Hundreds of health plan representatives heard three former governors—two of them physicians—argue over what role federal money should play in health reform as the America's Health Insurance Plans convention began its annual convention in San Diego on Thursday.
Former governors Howard Dean, MD (Vermont), Jeb Bush (Florida), and John Kitzhaber, MD (Oregon), agreed that the current system is functionally flawed. And they agreed that health plans, employers, and consumers need to take more responsibility for their own healthcare.
But they disagreed on how much of a role the government should play, and whether any level of its regulatory presence would stifle innovation to improve the delivery of medicine.
For many in the room, listening to Dean might have resembled hearing the enemy speak. Health insurance companies are vehemently opposed to a public plan.
But Dean considers public health insurance a necessity. "I think it is absolutely essential. And I don't think health reform is worth doing without a public option."
"What the president is proposing to do is say, if you like what you have, you can keep it. If you're comfortable with the private insurance market, you can keep it. Not only that, but we'll help you buy it. There will be a government subsidy based on your income, particularly helpful to small businesses, that you will receive to buy healthcare in the private market," Dean said. "But you will also have a choice of buying into a public plans such as Medicare or some other public plan. And I'm one of the few defenders of that in this room."
"Now I know people in this room, in this industry, are very, very fearful," he said. "This is the center of opposition."
He looked at the rows of representatives of Aetna, Blue Cross, and dozens of other companies assembled and said, "Your living is at stake here. But I don't think it's going to be as tough as you think it is."
The reason, he said, is that most of the nation's CEOs, despite "incredible inflation," prefer to have employer based health insurance. He emphasized that there is still a role for private health insurance, but one that would be shared by public plans.
Bush, however, argued for government to step back. "Beware of too much intrusion by the federal government in all of this," he said. "I'd be very, very cautious of ever expanding federal government."
Bush said too much of the debate centers on access, and not responsibility, saying patients should be given more incentive to more take responsibility for lifestyle decisions that affect their healthcare.
"In almost every other aspect of our lives we ask people to be responsible for their own decisions. But in healthcare, by and large today, individuals are not responsible for their healthcare decisions," he says.
Bush urged for more emphasis on disease management, which he said "should be allowed to happen more often than it is."
"Gov Dean," Bush said turning to face his fellow speaker, "my concern about the federal government is based on my experience as governor. Every time we tried to do something innovative, there were always all sorts of burdens in place and rules imposed" that prohibited efforts to help those treating Medicaid beneficiaries "make sure they were given proper training, education and medication, and giving them the prescriptions so they could live a healthy lifestyle."
"Prevention really matters" he said. "Our whole system is geared toward sickness. We have to find a way, culturally, economically, and through government regulation, every means, to change this so there are rewards for prevention."
Bush also urged health plans and health policy officials to create a system that does a better job in rewarding, by paying providers more, for better healthcare outcomes.

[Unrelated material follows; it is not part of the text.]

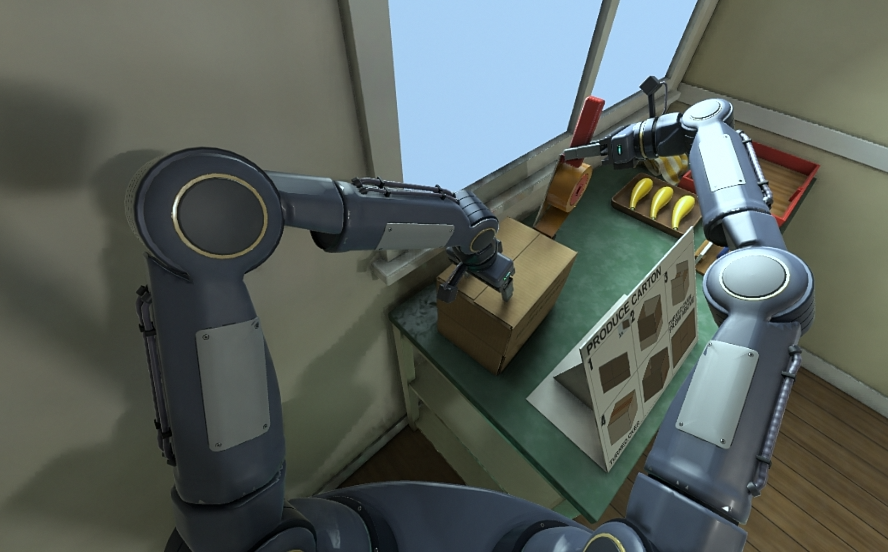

Kitzhaber, now director of the Center for Evidence Based Policy at Oregon Health and Science University, tried to refocus the debate to one about quality.

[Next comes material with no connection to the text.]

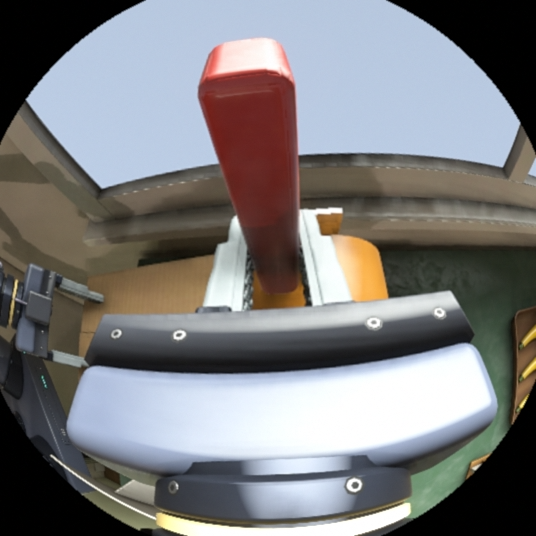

"The purpose of the U.S. healthcare system is not to finance universal healthcare. The purpose is to produce health. Healthcare is a means to an end. It has no intrinsic value outside of the relationship to health outcomes," Kitzhaber said.
"The problem is not how we pay for healthcare. The problem is what we're buying," he said.
"Unfortunately," he said, "most of the debate today – including the debate on Capital Hill—is not about how to improve the system to improve the health of the American people, but how to finance the system we already have. And I think that's a fundamental misdiagnosis of the problem."
As an example, Kitzhaber said, the healthcare system won't always pay for prenatal care, "but it's happy to resuscitate a 400-gram infant in a neonatal unit."
And, he added, "the most common admitting diagnosis for people on Medicare is congestive heart failure, but there's no incentive to keep people out of the hospital by managing those conditions on a day-to-day basis once they get out of the hospital."
An estimated 1,200 officials from dozens of health insurance companies are attending the conference, which ends today.